Dus ik beschreef Michael. Na anderhalve zin ontspanden de samengeknepen ogen. Net als de hand in haar jaszak.

‘Dat is hem niet. Maar wie is dat dan wel?’

Ik vertelde het verhaal van mijn ontmoeting. Waarom weet ik niet. Omdat ik dacht dat zij het zou begrijpen. Zo te horen waren we allebei slachtoffer van verkeerde types. En daarna hadden we ons allebei vermomd en nu stonden we hier op het strand met een pistool in onze jaszak. Gewapend tegen onze ex-minnaars. Minnaar in verbeelding in mijn geval, maar het idee was hetzelfde.
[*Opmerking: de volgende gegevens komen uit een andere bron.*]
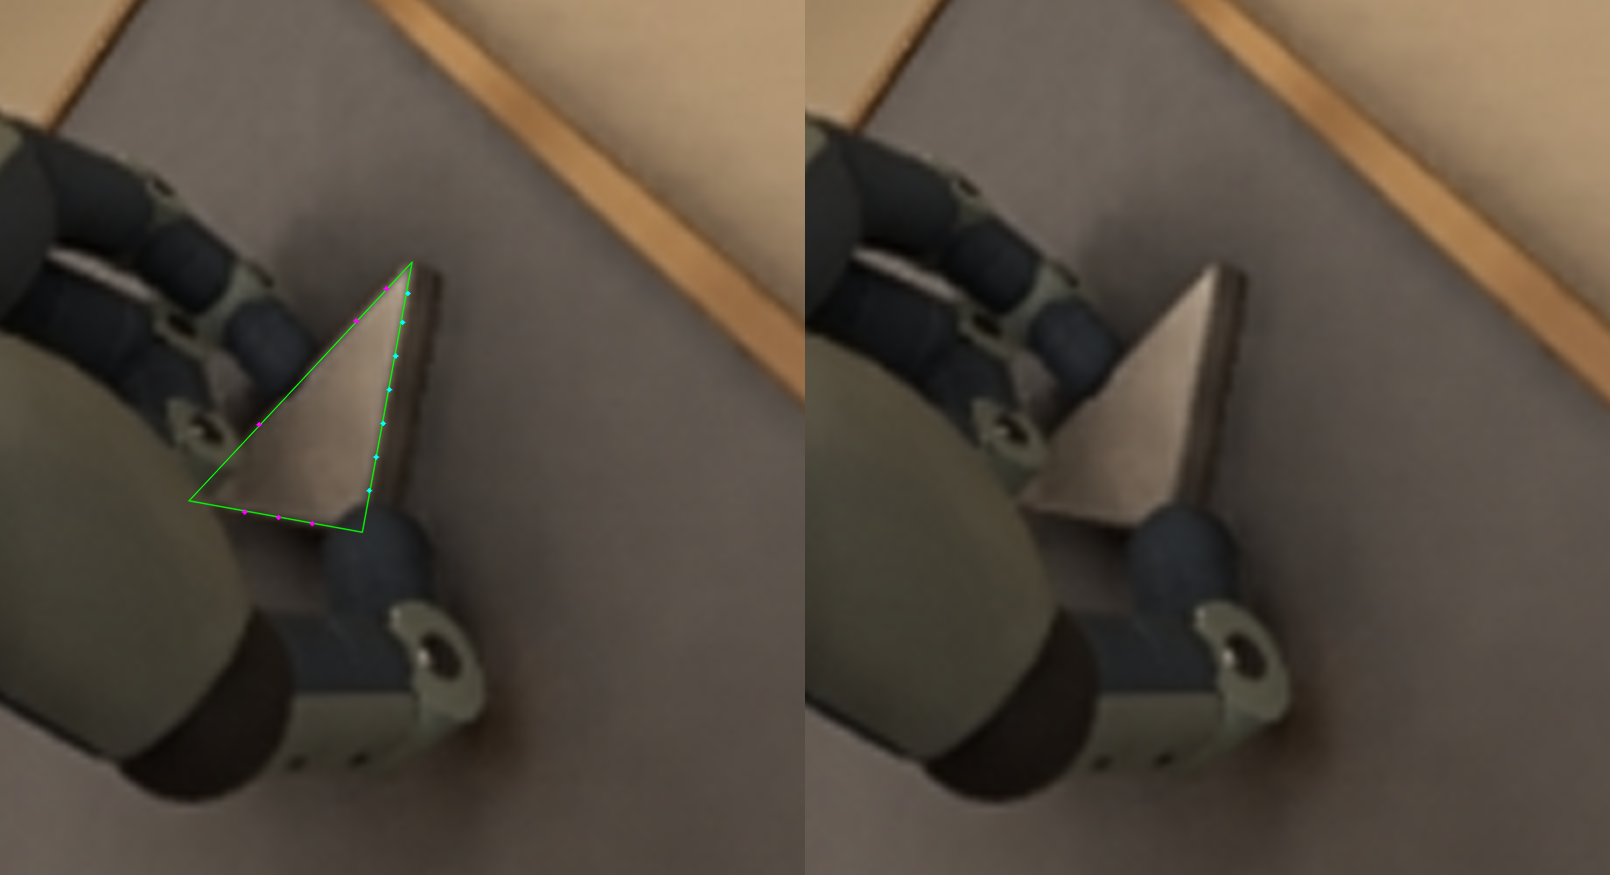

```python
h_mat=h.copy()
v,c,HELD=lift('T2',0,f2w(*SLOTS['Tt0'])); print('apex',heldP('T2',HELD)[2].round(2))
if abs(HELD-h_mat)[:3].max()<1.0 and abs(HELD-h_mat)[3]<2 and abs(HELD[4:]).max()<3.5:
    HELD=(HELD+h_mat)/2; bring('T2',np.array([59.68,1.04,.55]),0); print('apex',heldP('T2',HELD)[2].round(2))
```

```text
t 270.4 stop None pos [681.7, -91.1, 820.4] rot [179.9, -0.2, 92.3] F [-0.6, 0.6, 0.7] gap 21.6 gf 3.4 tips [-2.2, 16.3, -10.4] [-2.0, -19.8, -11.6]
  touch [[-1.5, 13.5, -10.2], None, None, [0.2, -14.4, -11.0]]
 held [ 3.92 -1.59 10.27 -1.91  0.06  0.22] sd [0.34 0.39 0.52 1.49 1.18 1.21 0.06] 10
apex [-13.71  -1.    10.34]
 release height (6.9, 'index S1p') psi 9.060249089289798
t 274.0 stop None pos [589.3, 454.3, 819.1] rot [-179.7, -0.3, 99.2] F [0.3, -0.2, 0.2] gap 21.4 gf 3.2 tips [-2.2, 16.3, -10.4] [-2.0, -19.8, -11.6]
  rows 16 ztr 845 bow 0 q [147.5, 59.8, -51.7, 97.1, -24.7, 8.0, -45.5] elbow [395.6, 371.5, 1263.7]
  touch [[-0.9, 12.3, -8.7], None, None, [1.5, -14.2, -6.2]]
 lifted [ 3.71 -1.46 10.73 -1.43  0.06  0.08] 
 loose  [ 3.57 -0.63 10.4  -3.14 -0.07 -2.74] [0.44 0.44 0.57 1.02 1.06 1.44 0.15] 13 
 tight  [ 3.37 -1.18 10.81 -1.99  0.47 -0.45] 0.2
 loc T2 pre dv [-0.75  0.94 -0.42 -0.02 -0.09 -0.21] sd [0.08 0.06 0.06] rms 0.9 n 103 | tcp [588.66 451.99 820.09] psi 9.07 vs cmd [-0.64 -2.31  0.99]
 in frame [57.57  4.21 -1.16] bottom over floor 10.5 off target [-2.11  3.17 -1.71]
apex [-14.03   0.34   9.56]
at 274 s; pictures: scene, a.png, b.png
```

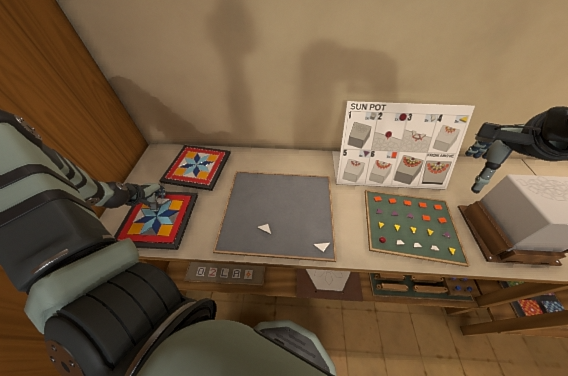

‘Dus zo eenvoudig is het.’ Dina lachte.

Er verscheen een strook blauw in de lucht. In de verte blikkerde iets in een paar seconden zonlicht.

‘Voor geld is alles te koop, ook mensen,’ zei Dina op mijn vraag wie de vrouw was geweest die in haar uitgebrande appartement was gevonden.

‘Je hebt haar gekocht?’

‘Zoiets. Ze was al dood. Zoveel mensen vriezen hier dood elke winter. Niemand weet wie ze zijn, dus als je er een mee wilt nemen, ga je gang.’

‘Maar ze was niet dood.’

‘Jawel, ze was al dood.’

‘Nee. Ze hebben haar onderzocht, opengesneden. Ik heb haar gezien. Ik moest je identificeren.’

Dina zweeg.

‘Aan de kleur van de longen kunnen ze zien of iemand nog leefde of al dood was. En zij was nog niet dood.’

Dina keek de andere kant op, haalde haar sigaretten weer tevoorschijn. Inhaleerde diep. ‘Ze was zo goed als dood. Wat is het verschil?’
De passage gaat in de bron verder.